Modus Predator Seksual Anak di Bontang Jerat Korban, Rayu Pakai Uang hingga Pemaksaan
Tangkapan layar saat tersangka kasus kekerasan seksual diamankan warga. (ist)
BONTANG - Sat Reskrim Polres Bontang menetapkan pelaku kekerasan seksual terhadap anak di bawah umur menjadi tersangka pada Rabu (29/4/2026).
Kapolres Bontang AKBP Widho Anriano melalui Plt Kasat Reskrim AKP Mohammad Yazid mengatakan, penetapan tersangka ini berdasarkan alat bukti yang kuat.
Korban diketahui sebanyak 4 orang. Parahnya korban semuanya anak di bawah umur. Aksi bejat tersangka dilakukan medio Februari hingga Maret 2026.
"Sudah kami tetapkan tersangka. Karena prilakunya itu cukup membuat resah masyarakat," ucap AKP Yazid.
Seluruh korban saat ini mendapatkan pendampingan khusus melalui unit Perlindungan Perempuan dan Anak (PPA) untuk menghilangkan trauma sikologi.
Para korban bahkan mayoritas anak yang masih duduk di bangku sekolah dasar. Modusnya pelaku membujuk dengan iming-iming imbalan uang. Jika cara itu tak berhasil, pelaku juga nekat melakukan pemaksaan.
"Korban dapat pendampingan khusus. Pelaku sudah ditahan," tuturnya.

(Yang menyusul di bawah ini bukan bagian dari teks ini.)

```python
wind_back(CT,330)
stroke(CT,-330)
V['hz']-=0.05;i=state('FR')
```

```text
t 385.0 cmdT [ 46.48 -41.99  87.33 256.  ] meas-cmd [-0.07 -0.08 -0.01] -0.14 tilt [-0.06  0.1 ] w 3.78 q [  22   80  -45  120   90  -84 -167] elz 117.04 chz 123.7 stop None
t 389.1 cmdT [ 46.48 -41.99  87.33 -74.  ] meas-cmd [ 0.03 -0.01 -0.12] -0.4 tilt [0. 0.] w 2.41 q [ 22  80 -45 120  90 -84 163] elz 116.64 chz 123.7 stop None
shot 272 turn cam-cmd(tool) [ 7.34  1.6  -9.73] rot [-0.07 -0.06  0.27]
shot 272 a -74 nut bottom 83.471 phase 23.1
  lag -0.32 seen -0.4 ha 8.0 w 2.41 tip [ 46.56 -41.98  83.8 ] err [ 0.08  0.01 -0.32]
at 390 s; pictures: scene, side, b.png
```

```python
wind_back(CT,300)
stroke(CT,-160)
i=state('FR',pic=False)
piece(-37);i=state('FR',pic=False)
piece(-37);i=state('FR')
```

Sebelumnya diberitakan, Seorang warga Bontang Utara berinisial T (46) diamankan pada Senin malam, 27 April 2026, setelah diduga melakukan tindak pelecehan seksual.
Terduga pelaku diamankan oleh pihak keluarga korban sebelum kemudian diserahkan ke aparat kepolisian. Penindakan tersebut dilakukan menyusul dugaan bahwa aksi pelaku telah menimbulkan lebih dari satu korban.
Salah satu lurah setempat membenarkan adanya pengamanan tersebut. Ia menyebut langkah itu dilakukan untuk menjaga kondusivitas lingkungan.
“Benar. Kami serahkan sepenuhnya penanganan kasus ini kepada pihak kepolisian,” ujarnya.